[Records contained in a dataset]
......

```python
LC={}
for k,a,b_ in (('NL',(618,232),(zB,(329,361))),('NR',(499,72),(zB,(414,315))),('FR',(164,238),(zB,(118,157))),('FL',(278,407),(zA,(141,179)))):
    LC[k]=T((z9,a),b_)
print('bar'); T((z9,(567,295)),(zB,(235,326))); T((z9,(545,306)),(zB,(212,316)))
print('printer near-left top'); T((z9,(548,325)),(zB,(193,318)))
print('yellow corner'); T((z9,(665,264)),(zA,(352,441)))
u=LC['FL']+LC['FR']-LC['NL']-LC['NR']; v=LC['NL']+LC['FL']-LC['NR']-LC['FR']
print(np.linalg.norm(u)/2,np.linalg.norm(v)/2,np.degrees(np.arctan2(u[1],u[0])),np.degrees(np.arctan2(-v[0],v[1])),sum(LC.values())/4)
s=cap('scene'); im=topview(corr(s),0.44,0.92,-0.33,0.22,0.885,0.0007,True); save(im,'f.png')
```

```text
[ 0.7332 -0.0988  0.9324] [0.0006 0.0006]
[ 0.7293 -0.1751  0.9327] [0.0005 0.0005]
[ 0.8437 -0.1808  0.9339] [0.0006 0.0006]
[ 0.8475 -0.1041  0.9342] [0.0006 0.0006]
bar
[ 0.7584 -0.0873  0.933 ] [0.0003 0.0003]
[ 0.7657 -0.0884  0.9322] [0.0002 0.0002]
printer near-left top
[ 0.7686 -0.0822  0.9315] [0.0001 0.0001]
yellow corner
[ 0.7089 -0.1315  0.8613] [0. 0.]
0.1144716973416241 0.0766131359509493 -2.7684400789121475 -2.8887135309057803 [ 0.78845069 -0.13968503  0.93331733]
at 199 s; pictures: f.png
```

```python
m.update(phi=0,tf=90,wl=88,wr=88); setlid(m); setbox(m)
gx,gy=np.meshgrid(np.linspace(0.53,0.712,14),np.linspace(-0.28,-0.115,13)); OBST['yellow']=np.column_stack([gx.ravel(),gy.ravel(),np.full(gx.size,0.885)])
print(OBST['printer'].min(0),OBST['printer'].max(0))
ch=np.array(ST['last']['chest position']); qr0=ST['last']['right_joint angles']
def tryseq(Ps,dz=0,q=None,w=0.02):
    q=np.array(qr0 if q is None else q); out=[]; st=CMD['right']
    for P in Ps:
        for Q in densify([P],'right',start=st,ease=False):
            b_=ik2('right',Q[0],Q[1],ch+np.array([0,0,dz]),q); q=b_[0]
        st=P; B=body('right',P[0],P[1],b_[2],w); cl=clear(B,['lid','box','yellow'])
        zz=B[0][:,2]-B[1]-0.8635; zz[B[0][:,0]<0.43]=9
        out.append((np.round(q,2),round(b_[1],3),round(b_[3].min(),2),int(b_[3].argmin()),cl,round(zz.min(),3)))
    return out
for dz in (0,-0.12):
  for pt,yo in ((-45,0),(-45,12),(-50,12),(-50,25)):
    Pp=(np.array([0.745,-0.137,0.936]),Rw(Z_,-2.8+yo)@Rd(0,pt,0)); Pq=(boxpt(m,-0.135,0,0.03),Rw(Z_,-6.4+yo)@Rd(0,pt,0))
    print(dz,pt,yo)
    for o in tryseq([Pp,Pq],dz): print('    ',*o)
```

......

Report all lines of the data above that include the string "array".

ch=np.array(ST['last']['chest position']); qr0=ST['last']['right_joint angles']
    q=np.array(qr0 if q is None else q); out=[]; st=CMD['right']
            b_=ik2('right',Q[0],Q[1],ch+np.array([0,0,dz]),q); q=b_[0]
    Pp=(np.array([0.745,-0.137,0.936]),Rw(Z_,-2.8+yo)@Rd(0,pt,0)); Pq=(boxpt(m,-0.135,0,0.03),Rw(Z_,-6.4+yo)@Rd(0,pt,0))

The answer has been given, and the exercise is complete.